*2*

13 0 0
                                    


Po pewnej chwili otworzyłem drzwi.
I zobaczyłem ją w tych ślicznych okularkach. Patrzyła mi prosto w oczy jakie ona miała piękne niebieskie oczy. Przykro mi było, że musiałem ją przeprosić, bo nie byłem w stanie dziś działać z tym projektem. I wtedy odezwałem się - Część przepraszam, że nie podałem Ci adresu. W ogóle o tym zapomniałem.
Po krótkiej chwili odezwała się - Część, nic się nie stało jakoś cię znalazłam-zaśmiała się - nie przyszłam za wcześnie.

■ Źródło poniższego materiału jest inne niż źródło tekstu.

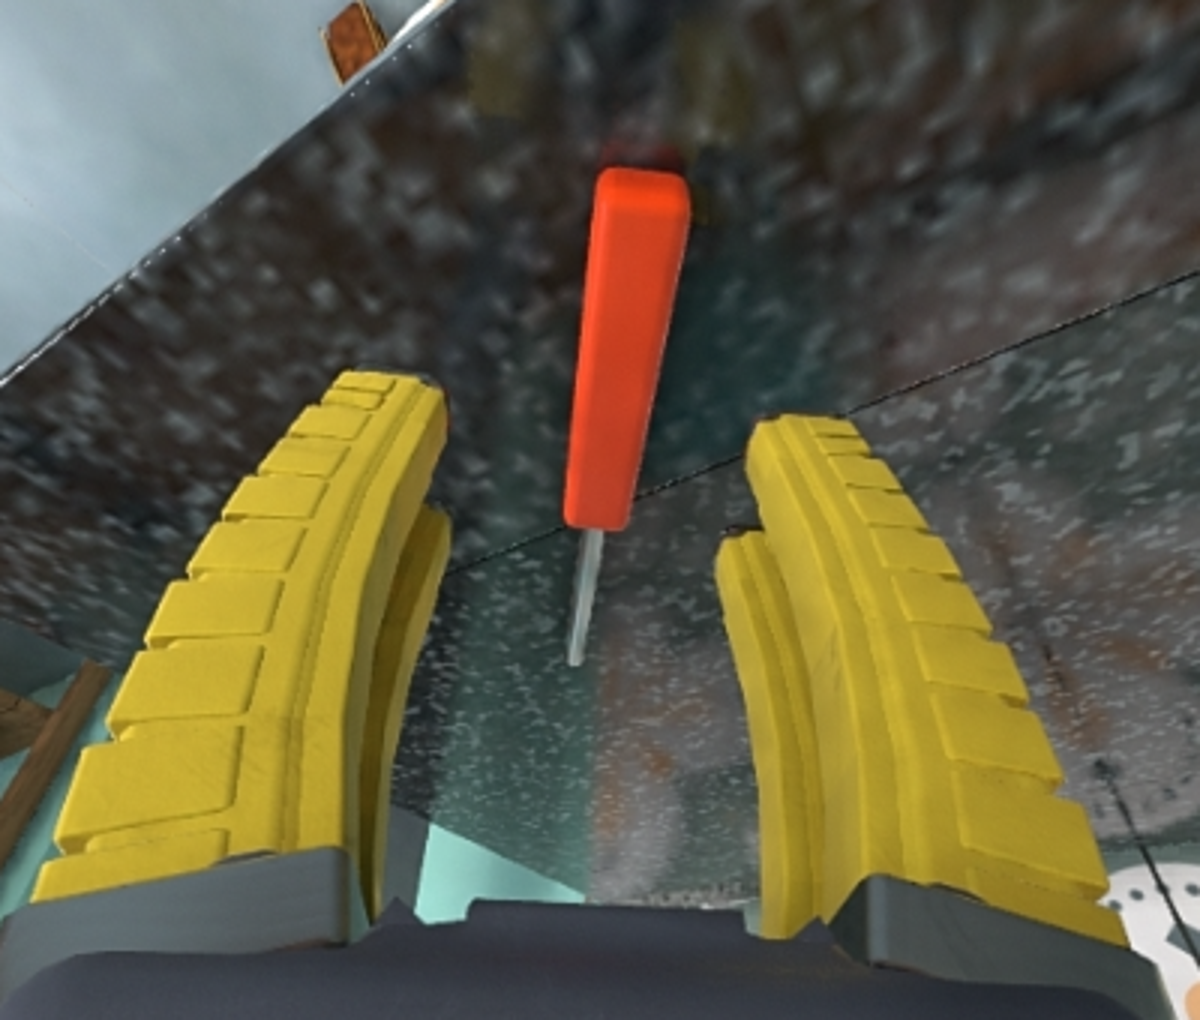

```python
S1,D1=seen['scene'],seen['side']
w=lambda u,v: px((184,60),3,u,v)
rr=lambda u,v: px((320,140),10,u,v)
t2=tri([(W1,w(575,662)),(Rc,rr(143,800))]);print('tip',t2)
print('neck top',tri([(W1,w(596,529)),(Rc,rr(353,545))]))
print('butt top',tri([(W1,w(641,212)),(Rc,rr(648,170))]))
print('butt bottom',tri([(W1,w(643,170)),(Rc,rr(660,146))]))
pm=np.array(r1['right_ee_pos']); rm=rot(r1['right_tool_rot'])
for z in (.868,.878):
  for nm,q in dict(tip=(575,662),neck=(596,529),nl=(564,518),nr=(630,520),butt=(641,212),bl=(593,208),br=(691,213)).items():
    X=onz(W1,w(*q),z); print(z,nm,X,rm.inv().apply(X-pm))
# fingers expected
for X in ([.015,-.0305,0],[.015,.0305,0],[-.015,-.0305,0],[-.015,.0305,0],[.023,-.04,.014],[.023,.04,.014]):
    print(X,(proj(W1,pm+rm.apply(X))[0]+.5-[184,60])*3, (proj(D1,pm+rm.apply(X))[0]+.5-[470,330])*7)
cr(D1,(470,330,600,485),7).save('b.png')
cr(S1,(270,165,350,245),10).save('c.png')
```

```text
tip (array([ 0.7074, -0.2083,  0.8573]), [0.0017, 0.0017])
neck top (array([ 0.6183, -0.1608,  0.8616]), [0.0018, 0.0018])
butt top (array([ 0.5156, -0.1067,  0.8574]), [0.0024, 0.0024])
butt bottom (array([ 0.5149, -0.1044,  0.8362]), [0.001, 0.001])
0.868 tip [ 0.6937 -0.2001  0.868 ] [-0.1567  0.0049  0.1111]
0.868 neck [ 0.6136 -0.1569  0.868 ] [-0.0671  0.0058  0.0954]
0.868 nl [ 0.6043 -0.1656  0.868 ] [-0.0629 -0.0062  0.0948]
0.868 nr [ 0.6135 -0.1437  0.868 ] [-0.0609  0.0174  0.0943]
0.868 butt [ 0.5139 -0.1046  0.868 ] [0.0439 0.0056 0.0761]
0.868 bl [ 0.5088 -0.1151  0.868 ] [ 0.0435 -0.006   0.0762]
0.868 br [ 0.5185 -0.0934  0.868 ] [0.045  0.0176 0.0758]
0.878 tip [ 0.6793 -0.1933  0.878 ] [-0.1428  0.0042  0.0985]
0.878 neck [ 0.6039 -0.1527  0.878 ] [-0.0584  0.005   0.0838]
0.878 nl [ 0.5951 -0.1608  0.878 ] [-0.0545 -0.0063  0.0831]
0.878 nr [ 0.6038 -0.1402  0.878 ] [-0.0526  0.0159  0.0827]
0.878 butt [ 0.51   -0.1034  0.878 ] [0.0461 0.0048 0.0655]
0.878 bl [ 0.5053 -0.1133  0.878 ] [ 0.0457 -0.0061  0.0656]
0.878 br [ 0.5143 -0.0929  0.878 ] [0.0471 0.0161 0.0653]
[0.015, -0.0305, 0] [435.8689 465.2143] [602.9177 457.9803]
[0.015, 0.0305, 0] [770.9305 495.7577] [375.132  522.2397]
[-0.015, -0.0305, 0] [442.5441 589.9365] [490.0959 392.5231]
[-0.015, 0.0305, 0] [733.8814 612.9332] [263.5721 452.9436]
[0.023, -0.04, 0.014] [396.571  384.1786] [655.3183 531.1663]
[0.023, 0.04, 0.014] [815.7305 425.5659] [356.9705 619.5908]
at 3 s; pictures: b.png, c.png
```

Odpowiedziałem - Nie, ale wiesz jednak dziś nie dam rady pracować przy tym projekcie. Wybaczysz mi że na darmo przyszłaś.
Posmutniała i po chwili powiedziała - Czy coś się stało. Może chcesz porozmawiać, może nie znamy się zbyt długo, ale zawsze możesz na mnie liczyć.
Na mojej twarzy zagościł delikatny uśmiech. Odpowiedziałem jej.
- Dziękuję za propozycję ale nie bardzo jestem gotowy żeby się zwierzać.
Przytaknęła i dodała - Ok jak coś to dzwoń. Do zobaczenia jutro w szkole.
-Do zobaczenia - wydukałem.
Po chwili zamknąłem drzwi i wróciłem do swojej sypialni. Na poprawę humoru włączyłem sobie muzykę. I tak leżałem aż zapadł zmierzch. W tym momencie wziąłem swoją ulubiona książkę, która najczęściej czytam. Gdy tak czytałem "Zmierzch" Stephenie Meyer, pomyślałem że w powieściach wszystko idzie tak gładko, a w moim życiu wszystko jest pod górkę. Szybko zasnąłem. W nocy jak zawsze śniła mi się ona. Dziewczyna która mogłaby być moja dziewczyna. Nigdy w śnie nie widzę jej twarzy. Więc nie mogę się domyślić kto to jest. Czy ja znam czy nie. Szybko przychodzi w śnie i tak samo szybko odchodzi zanim się przebudzę. O tym moim śnie nigdy nikomu nie mówiłem i nie mam zamiaru. I jak co rano wraca do mnie moja ukochana rutyna. Wychodząc z autobusu pobiegłem na lekcje włoskiego na, który chodzę z Anastazja jako jedyni z klasy. Tym razem usiadłem obok niej.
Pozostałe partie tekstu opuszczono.